India’s SBI sees loan growth remain strong after record profit
MUMBAI, November 5 (Reuters) – State Bank of India (SBI) (SBI.NS)the country’s largest lender, expects credit growth to remain in double digits while stepping up efforts to attract more deposits, where it expects growth in line with the industry.
The bank reported a 74% increase in quarterly net profit on Saturday, driven by higher loan growth and improving asset quality.
Net profit hit a record 132.64 billion Indian rupees ($1.62 billion) in June-September, beating analysts’ forecast of 105.30 billion rupees, according to Refinitiv IBES data.
Net interest income, the difference between interest earned and interest paid, rose 13% to 351.82 billion rupees.
Advances increased by 18.15%, while deposits increased by 9.99%.

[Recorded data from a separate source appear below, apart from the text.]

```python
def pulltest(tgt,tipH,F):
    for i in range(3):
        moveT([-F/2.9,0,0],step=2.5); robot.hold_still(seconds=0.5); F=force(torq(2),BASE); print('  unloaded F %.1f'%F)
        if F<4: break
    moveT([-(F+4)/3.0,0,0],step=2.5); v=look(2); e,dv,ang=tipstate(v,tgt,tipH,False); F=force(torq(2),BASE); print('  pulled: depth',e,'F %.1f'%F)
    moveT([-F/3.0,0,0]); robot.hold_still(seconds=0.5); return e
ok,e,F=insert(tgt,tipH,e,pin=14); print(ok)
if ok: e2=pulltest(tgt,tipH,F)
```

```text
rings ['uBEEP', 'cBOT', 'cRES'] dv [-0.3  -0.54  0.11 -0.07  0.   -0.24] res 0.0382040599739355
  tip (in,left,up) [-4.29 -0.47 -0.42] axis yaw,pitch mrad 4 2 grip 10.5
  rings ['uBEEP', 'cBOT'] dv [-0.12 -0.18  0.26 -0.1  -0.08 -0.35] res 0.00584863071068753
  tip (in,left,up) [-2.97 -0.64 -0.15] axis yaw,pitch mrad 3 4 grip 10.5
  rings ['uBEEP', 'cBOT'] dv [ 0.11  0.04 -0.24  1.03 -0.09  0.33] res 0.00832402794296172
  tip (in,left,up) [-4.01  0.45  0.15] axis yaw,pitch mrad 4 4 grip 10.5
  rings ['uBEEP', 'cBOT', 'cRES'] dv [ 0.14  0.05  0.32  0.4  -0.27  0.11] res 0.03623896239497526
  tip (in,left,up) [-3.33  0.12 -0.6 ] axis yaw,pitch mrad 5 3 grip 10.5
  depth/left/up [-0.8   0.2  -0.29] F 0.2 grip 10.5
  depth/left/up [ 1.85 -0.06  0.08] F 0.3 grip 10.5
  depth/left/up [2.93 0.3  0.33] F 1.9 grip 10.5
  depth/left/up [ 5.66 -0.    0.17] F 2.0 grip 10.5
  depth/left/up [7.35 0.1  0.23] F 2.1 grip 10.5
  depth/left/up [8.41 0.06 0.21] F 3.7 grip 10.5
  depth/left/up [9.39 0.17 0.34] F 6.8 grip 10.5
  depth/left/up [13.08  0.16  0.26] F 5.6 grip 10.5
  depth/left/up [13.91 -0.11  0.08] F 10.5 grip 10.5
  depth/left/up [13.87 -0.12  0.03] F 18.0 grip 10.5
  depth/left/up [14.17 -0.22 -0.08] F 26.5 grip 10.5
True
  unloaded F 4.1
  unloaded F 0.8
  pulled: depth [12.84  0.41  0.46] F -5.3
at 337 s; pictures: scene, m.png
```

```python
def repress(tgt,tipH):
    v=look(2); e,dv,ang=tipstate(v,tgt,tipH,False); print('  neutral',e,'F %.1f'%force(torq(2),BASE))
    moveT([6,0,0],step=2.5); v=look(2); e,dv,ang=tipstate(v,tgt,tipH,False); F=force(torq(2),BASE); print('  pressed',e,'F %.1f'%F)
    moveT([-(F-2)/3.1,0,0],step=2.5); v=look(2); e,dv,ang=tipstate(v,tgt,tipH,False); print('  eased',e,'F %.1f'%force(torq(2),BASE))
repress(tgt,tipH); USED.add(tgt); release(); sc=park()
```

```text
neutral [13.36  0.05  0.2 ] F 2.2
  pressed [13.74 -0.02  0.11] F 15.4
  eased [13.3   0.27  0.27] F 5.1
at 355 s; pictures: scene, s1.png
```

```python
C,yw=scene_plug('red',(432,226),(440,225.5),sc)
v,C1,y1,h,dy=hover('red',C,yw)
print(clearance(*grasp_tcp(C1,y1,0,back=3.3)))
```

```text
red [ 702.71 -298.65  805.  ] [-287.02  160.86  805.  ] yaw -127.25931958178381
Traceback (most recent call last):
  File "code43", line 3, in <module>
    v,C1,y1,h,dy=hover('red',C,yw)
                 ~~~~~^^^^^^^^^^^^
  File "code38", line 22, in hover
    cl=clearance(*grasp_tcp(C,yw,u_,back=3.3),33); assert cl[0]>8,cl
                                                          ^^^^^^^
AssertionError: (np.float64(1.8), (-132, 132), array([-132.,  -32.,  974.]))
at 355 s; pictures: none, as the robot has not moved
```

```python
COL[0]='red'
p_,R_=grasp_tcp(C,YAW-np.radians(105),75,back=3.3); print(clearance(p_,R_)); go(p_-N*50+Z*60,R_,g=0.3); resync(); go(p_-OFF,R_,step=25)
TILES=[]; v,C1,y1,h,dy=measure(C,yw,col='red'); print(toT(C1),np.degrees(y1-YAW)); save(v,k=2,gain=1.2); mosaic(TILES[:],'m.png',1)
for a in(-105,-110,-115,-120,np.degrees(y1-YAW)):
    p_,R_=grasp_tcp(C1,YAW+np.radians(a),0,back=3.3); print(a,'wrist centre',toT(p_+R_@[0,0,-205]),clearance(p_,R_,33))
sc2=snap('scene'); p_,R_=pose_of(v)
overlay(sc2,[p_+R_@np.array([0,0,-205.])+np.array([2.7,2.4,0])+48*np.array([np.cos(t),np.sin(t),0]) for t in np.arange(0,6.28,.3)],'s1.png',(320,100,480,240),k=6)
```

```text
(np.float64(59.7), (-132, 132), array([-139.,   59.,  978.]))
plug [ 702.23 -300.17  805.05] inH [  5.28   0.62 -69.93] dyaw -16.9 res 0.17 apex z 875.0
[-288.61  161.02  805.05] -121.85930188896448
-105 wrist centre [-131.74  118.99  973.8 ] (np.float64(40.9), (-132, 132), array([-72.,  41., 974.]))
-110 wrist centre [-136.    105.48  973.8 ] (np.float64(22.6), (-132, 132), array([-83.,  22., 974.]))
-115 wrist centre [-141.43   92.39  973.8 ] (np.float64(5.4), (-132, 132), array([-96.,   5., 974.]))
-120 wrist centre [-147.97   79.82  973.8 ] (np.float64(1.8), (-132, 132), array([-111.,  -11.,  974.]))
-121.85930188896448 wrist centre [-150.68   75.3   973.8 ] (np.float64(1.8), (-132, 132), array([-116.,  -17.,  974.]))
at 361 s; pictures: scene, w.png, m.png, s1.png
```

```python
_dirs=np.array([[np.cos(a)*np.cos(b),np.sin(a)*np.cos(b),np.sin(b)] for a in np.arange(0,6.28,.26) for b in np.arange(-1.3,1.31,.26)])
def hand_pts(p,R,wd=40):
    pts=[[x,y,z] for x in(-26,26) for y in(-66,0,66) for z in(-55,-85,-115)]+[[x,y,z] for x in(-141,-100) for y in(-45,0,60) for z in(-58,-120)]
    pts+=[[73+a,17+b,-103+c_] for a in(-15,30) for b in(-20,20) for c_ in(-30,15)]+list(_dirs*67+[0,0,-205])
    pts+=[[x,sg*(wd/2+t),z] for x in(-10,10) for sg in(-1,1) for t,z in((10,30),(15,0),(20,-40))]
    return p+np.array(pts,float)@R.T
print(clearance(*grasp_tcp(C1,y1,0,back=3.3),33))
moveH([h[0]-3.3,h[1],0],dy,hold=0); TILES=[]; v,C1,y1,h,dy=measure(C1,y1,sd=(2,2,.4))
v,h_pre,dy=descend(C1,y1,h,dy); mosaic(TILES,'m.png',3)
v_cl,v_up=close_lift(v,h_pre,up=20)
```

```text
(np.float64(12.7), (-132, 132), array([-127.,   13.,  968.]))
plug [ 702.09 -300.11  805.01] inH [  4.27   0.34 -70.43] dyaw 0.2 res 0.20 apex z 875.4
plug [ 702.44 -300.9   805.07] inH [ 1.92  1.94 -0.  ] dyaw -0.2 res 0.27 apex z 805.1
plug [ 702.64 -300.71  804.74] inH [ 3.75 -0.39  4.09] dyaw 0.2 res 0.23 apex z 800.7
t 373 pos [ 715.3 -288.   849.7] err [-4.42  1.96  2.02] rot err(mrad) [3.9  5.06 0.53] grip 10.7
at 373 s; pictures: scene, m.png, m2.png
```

“We should have credit growth of 14-16% in the current fiscal year,” President Dinesh Kumar Khara said at a press briefing.
“Now we also have cash investments, which we plan to unwind. That is why we are confident to support credit growth,” he said, adding that there was an improvement in the capacity utilization and that operations were back to pre-pandemic levels.
The bank has a term loan pipeline of Rs 2.4 trillion as it sees demand coming from sectors such as infrastructure, renewable energy and services.
And, while the bank did not give a growth target for deposits, Khara said SBI would not lag behind the industry.
Indian banks saw a 17.95% year-on-year jump in credit growth in the fortnight from Oct. 7, according to central bank data, and market participants expect an acceleration in credit growth. growth in the coming months. Deposit growth was 9.63% during this period.
SBI’s core net interest margin (NIM), a key indicator of profitability, improved to 3.55% from 3.50% a year earlier. It expects to maintain national NIMs at current levels.
The quality of the lender’s assets also improved, with gross non-performing assets (NPA) falling to 3.52% from 3.91% in the previous three months. Net NPA also improved, falling 20 basis points.
Total provisions fell to 30.39 billion rupees in June-September from 43.92 billion rupees in the previous quarter.
The bank’s capital adequacy ratio stood at 13.51%, down from 13.35% a year earlier.